BerkleeICE Aims to Solve Music Licensing Issues in Unprecedented Industry Partnership
Announcing the Open Music Initiative
The Berklee Institute for Creative Entrepreneurship (BerkleeICE) has recently brokered a collaboration previously unheard of in the music industry aimed at addressing a major issue that has plagued the industry throughout the digital era: music licensing. The partnership, dubbed the Open Music Initiative (OMI), pairs the academy (Berklee, the MIT Media Lab) and consultants (IDEO) with the world's leading record labels and music services—including Universal, Sony, BMG, Warner, Spotify, Pandora, and Soundcloud, among many others—to tackle the issue in an innovative and holistic fashion. Put simply, OMI will dramatically simplify the way that music creators and rights owners are identified and compensated.

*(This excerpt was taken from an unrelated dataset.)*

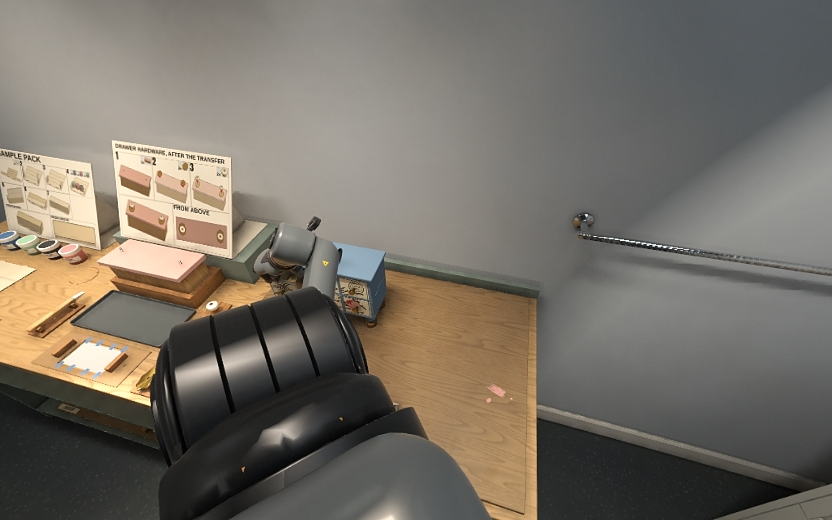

Turning Struggle into Opportunity
Panos Panay, founding managing director of BerkleeICE and cofounder of OMI, points out the paradox OMI aims to address: in an age where music is more widely created, disseminated, and enjoyed, "incomes for all those involved in the music-making and producing process have dropped precipitously in the last two decades," Panay says. Rather than seeing this as an impasse, Panay views this as a chance to innovate. In a recent blog post, he notes that this is "an opportunity to jointly modernize the framework on which our business operates so that we can all reap the benefits of tomorrow."